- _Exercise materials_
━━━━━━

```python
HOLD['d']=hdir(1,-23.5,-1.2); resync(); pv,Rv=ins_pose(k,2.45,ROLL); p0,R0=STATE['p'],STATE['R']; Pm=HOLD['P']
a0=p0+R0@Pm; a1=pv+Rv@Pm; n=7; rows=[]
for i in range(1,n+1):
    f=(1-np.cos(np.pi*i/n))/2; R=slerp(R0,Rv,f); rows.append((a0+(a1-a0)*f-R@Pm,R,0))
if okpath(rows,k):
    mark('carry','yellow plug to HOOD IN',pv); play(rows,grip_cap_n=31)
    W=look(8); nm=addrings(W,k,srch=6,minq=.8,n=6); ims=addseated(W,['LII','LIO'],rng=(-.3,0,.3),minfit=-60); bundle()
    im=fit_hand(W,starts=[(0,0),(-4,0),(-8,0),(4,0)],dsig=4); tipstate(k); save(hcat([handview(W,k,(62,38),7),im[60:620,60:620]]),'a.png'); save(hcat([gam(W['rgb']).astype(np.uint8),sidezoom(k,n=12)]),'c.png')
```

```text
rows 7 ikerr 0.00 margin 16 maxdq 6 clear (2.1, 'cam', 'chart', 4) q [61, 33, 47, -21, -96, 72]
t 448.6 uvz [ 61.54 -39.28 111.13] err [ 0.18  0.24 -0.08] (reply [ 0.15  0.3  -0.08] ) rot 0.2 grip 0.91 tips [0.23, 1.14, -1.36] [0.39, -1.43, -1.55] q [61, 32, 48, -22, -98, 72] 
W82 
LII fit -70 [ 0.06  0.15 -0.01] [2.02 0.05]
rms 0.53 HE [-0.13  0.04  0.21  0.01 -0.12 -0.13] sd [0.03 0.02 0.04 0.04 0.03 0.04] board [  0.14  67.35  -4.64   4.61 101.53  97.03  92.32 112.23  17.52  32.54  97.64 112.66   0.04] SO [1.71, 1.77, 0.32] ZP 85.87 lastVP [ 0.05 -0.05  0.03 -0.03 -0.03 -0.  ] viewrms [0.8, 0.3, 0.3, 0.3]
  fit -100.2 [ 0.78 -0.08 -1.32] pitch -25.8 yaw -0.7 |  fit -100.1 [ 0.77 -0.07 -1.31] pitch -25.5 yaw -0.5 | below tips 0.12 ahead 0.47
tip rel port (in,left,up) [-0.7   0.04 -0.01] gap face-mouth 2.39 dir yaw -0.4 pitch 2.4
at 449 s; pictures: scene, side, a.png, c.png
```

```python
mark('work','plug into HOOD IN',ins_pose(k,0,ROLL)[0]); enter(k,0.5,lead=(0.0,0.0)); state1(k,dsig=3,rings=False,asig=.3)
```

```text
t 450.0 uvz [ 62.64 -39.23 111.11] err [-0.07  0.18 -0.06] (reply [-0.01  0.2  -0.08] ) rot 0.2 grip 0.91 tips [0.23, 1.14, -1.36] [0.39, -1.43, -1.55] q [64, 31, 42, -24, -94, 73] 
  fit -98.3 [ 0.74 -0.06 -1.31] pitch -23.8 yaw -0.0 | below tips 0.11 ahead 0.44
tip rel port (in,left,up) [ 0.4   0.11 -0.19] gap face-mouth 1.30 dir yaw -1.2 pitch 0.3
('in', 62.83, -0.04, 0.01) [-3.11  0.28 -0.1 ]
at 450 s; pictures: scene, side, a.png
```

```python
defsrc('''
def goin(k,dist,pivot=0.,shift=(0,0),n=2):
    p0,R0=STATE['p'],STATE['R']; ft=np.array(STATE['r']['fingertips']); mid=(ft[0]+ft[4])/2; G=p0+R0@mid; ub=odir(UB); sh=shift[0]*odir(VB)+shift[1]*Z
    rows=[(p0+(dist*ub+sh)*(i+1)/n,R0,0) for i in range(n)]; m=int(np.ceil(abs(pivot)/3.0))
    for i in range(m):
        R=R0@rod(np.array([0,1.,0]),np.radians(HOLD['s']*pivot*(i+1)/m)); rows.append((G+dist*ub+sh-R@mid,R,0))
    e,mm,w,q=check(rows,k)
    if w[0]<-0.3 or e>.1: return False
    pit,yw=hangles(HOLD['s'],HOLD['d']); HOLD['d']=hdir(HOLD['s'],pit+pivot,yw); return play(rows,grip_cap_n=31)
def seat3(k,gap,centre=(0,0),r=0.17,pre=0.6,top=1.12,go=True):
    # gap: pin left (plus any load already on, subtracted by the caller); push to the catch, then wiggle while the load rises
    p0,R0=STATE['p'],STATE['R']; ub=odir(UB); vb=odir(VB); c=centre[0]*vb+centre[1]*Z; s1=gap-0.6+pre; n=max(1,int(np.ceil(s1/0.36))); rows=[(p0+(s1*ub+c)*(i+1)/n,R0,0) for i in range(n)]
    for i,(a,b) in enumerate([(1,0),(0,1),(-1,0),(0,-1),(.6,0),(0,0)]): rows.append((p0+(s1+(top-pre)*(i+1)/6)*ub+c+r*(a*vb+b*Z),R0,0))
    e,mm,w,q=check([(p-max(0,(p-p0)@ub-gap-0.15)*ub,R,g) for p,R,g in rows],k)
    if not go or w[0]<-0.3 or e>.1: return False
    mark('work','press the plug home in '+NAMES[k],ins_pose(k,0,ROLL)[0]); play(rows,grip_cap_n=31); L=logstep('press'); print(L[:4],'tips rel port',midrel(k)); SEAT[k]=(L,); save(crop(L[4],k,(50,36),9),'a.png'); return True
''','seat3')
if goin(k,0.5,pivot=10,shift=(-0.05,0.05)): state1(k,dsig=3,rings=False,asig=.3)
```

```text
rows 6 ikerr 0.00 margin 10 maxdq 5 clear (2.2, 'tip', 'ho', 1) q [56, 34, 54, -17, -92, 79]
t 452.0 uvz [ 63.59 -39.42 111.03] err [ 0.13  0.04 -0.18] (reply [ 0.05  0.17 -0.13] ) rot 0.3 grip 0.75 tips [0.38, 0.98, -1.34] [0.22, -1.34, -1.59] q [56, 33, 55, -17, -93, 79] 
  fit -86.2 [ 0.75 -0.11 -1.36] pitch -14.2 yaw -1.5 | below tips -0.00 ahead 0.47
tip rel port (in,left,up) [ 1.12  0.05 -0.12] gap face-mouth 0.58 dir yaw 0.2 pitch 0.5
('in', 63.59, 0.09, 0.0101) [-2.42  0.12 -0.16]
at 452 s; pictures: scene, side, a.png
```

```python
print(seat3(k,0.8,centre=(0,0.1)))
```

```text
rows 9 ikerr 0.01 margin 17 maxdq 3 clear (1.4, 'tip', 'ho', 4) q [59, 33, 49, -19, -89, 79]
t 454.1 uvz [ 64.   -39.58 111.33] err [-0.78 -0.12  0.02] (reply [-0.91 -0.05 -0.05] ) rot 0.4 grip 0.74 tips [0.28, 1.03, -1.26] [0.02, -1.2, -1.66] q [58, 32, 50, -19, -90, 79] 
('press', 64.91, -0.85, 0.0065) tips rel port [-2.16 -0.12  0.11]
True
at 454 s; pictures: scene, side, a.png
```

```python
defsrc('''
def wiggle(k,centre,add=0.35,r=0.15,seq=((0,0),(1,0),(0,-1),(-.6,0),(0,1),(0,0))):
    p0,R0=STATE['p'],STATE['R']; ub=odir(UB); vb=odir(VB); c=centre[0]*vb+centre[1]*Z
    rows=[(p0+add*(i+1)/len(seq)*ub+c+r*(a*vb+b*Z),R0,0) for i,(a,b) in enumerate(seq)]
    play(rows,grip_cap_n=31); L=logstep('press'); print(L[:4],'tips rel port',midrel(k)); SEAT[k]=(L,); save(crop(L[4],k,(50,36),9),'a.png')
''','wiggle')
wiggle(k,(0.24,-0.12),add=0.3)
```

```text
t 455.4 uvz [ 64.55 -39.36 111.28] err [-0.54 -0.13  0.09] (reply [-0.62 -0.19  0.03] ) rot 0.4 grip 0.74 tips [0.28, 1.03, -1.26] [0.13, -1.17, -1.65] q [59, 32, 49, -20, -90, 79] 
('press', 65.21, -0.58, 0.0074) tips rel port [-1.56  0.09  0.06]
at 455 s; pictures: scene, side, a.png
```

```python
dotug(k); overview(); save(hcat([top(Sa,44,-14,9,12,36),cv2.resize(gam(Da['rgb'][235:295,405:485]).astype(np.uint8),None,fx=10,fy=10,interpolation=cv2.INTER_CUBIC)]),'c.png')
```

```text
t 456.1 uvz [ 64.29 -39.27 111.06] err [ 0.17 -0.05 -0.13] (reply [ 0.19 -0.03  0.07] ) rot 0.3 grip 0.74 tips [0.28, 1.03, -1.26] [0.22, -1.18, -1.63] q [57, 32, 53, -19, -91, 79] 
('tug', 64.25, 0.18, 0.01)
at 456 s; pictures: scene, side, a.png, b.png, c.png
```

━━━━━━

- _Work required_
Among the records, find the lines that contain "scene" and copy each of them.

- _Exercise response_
at 449 s; pictures: scene, side, a.png, c.png
at 450 s; pictures: scene, side, a.png
at 452 s; pictures: scene, side, a.png
at 454 s; pictures: scene, side, a.png
at 455 s; pictures: scene, side, a.png
at 456 s; pictures: scene, side, a.png, b.png, c.png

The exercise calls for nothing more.